Cuando Rebecca Solnit llamó a este tipo de actitudes masculinas el mansplaining en su libro publicado en 2008, de repente miles de mujeres sintieron que entendieron algo de su rabia y frustración cotidianas. Kim Goodwin nos ha ayudado también cuando publicó en su cuenta de Twitter un diagrama explicando cómo diferentes niveles de experticio demandan interacciones diferentes (https://www.bbc.com/worklife/article/20180727-mansplaining-explained-in-one- chart). Tal vez lo más interesante del cuadro es que empieza insistiendo que las mujeres no necesitamos que nos anden explicando todo: chévere una explicación cuando se pide y cuando la persona sabe que su conocimiento del tema es más amplio que el de quien pide la explicación.

Como no he sido hombre, me cuesta trabajo calcular cuánto de lo que me ocurre tiene que ver con que soy mujer y cuánto es simplemente “torpeza masculina”. Hace unos días, por ejemplo, fui a donde un ortopedista a entender un par de lesiones que he desarrollado en mi pierna derecha. Le expliqué extensamente los antecedentes de cada lesión, los exámenes que me han hecho y los diagnósticos anteriores. Me hizo un examen físico y, sin preguntarme por mi nivel de actividad física, sin indagar por posibles golpes o caídas recientes, haciendo caso omiso de mis preocupaciones, procedió a darme un diagnóstico y decirme que, obviamente, con el compromiso que tenía de mis músculos isquiotibiales no podía tocarme los dedos de los pies.

Yo no había preguntado nada sobre mis isquiotibiales y si puedo tocarme los dedos de los pies. Soy bastante flexible para una persona de mi edad y mis características porque hago mucho más ejercicio del que suponen todos los que dictaminan sobre mi salud. Cuando le pregunté si los zapatos para pronadores podían ser útiles en mi caso me respondió como si yo fuera una niña de cinco años o una persona sin ninguna educación: eso es una moda; uno debe usar los zapatos que le queden cómodos. Y me contó una historia de un jugador de fútbol que ni me importaba ni me servía.

¿Qué puede tener que ver conmigo un jugador de fútbol de la selección al que le hacían ampollas los zapatos finos? ¿Cuál es la relación entre los guayos y los zapatos para trotar, entre un jugador profesional que vivió mucho tiempo en la miseria y una profesora que hizo poco deporte en su niñez y vivió una vida tranquila de clase media? Pensé: este señor es muy mal ortopedista si ni siquiera sabe de los desarrollos tecnológicos de los zapatos para distintos tipos de actividades físicas y formas de pie. Pero tal vez lo que pasaba era distinto: él creyó que yo era una señora sedentaria que no podía tener lesiones y mucho menos saber sobre zapatos más que la marca costosa o más usada.
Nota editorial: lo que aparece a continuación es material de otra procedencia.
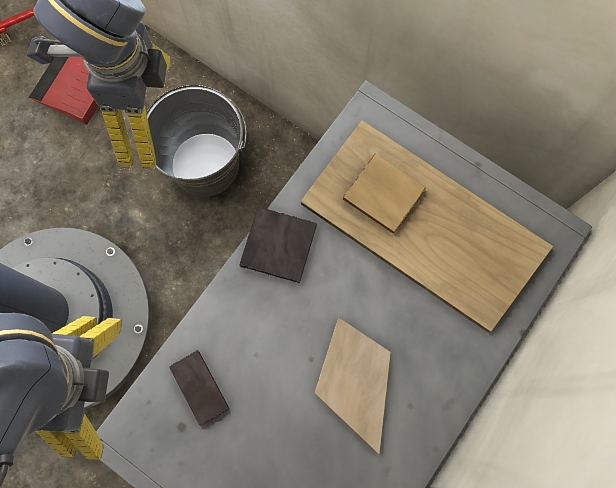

Tenía que explicarme que los tenis deben ser cómodos (¡!).

Precisamente porque son comportamientos sutiles y generalmente “nunca les pasa” a los hombres, cuando uno se queja terminan señalándolo o de conflictivo o de soberbio: ¿quién se cree ella que es que hay que reconocerle que sabe sobre ese tema? “Definitivamente es muy grosera si no es capaz de recibir una observación que alguien le hace o una explicación bienintencionada”. Ni siquiera acumular evidencia científica sirve: no importa cuántas veces o cómo lo contemos, seguro estamos erradas en la metodología o sesgadas en las conclusiones. Es parte del escenario en el que la experticia femenina se descalifica.

Es clave, sin embargo, persistir en estos nuevos vocabularios y forzar las conversaciones y debates incómodos hasta que cambien los tableros y se redistribuyan las piezas. Hasta entonces, no presuma que usted sabe más que la mujer que tiene al frente y no le dé explicaciones que ella no ha pedido. Sobre todo, trate de aprender de ella si es una experta en lugar de acusarla por saber más que usted.